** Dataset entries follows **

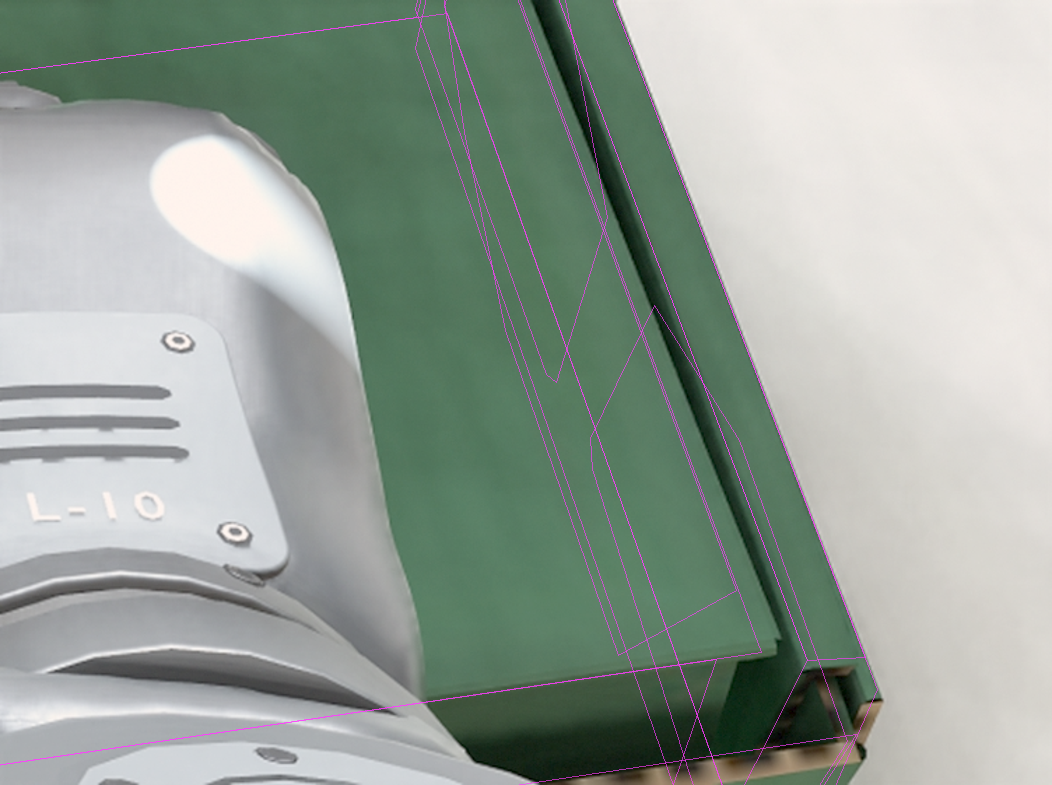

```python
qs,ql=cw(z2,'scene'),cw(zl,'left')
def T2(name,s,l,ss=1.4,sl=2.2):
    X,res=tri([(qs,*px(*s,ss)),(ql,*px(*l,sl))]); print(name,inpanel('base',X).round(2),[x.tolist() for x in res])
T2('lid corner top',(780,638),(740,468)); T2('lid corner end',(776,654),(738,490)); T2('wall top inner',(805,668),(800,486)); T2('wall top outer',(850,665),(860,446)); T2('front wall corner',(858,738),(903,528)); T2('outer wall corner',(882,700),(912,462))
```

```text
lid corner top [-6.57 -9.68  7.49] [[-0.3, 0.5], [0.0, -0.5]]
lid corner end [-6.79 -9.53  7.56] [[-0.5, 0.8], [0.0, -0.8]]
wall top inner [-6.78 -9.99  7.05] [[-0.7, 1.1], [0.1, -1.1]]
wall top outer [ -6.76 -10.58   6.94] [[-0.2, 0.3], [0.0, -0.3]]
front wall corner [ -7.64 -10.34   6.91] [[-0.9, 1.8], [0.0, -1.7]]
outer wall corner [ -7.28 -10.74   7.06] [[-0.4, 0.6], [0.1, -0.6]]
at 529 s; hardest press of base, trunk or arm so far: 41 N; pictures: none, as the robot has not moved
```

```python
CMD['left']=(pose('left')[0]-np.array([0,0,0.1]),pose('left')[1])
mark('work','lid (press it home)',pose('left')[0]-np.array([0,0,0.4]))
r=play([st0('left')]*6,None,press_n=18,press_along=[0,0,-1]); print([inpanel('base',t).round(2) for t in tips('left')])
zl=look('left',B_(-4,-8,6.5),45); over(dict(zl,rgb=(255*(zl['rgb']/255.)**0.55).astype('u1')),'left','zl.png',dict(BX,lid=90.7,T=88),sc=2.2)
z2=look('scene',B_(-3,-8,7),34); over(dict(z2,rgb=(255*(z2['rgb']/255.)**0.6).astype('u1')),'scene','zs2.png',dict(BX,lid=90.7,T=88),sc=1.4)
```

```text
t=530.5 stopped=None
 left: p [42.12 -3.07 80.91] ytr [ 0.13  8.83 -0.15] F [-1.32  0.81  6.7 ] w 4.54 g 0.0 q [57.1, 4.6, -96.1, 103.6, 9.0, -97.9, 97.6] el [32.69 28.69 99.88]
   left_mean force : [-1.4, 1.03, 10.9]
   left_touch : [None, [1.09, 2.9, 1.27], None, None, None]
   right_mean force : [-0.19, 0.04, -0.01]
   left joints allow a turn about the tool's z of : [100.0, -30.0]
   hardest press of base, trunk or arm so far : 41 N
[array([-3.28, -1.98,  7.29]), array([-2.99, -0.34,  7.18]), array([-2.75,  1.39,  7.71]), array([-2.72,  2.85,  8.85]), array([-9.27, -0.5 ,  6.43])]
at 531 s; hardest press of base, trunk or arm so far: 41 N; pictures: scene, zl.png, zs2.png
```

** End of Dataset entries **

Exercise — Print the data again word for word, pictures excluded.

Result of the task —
```python
qs,ql=cw(z2,'scene'),cw(zl,'left')
def T2(name,s,l,ss=1.4,sl=2.2):
    X,res=tri([(qs,*px(*s,ss)),(ql,*px(*l,sl))]); print(name,inpanel('base',X).round(2),[x.tolist() for x in res])
T2('lid corner top',(780,638),(740,468)); T2('lid corner end',(776,654),(738,490)); T2('wall top inner',(805,668),(800,486)); T2('wall top outer',(850,665),(860,446)); T2('front wall corner',(858,738),(903,528)); T2('outer wall corner',(882,700),(912,462))
```

```text
lid corner top [-6.57 -9.68  7.49] [[-0.3, 0.5], [0.0, -0.5]]
lid corner end [-6.79 -9.53  7.56] [[-0.5, 0.8], [0.0, -0.8]]
wall top inner [-6.78 -9.99  7.05] [[-0.7, 1.1], [0.1, -1.1]]
wall top outer [ -6.76 -10.58   6.94] [[-0.2, 0.3], [0.0, -0.3]]
front wall corner [ -7.64 -10.34   6.91] [[-0.9, 1.8], [0.0, -1.7]]
outer wall corner [ -7.28 -10.74   7.06] [[-0.4, 0.6], [0.1, -0.6]]
at 529 s; hardest press of base, trunk or arm so far: 41 N; pictures: none, as the robot has not moved
```

```python
CMD['left']=(pose('left')[0]-np.array([0,0,0.1]),pose('left')[1])
mark('work','lid (press it home)',pose('left')[0]-np.array([0,0,0.4]))
r=play([st0('left')]*6,None,press_n=18,press_along=[0,0,-1]); print([inpanel('base',t).round(2) for t in tips('left')])
zl=look('left',B_(-4,-8,6.5),45); over(dict(zl,rgb=(255*(zl['rgb']/255.)**0.55).astype('u1')),'left','zl.png',dict(BX,lid=90.7,T=88),sc=2.2)
z2=look('scene',B_(-3,-8,7),34); over(dict(z2,rgb=(255*(z2['rgb']/255.)**0.6).astype('u1')),'scene','zs2.png',dict(BX,lid=90.7,T=88),sc=1.4)
```

```text
t=530.5 stopped=None
 left: p [42.12 -3.07 80.91] ytr [ 0.13  8.83 -0.15] F [-1.32  0.81  6.7 ] w 4.54 g 0.0 q [57.1, 4.6, -96.1, 103.6, 9.0, -97.9, 97.6] el [32.69 28.69 99.88]
   left_mean force : [-1.4, 1.03, 10.9]
   left_touch : [None, [1.09, 2.9, 1.27], None, None, None]
   right_mean force : [-0.19, 0.04, -0.01]
   left joints allow a turn about the tool's z of : [100.0, -30.0]
   hardest press of base, trunk or arm so far : 41 N
[array([-3.28, -1.98,  7.29]), array([-2.99, -0.34,  7.18]), array([-2.75,  1.39,  7.71]), array([-2.72,  2.85,  8.85]), array([-9.27, -0.5 ,  6.43])]
at 531 s; hardest press of base, trunk or arm so far: 41 N; pictures: scene, zl.png, zs2.png
```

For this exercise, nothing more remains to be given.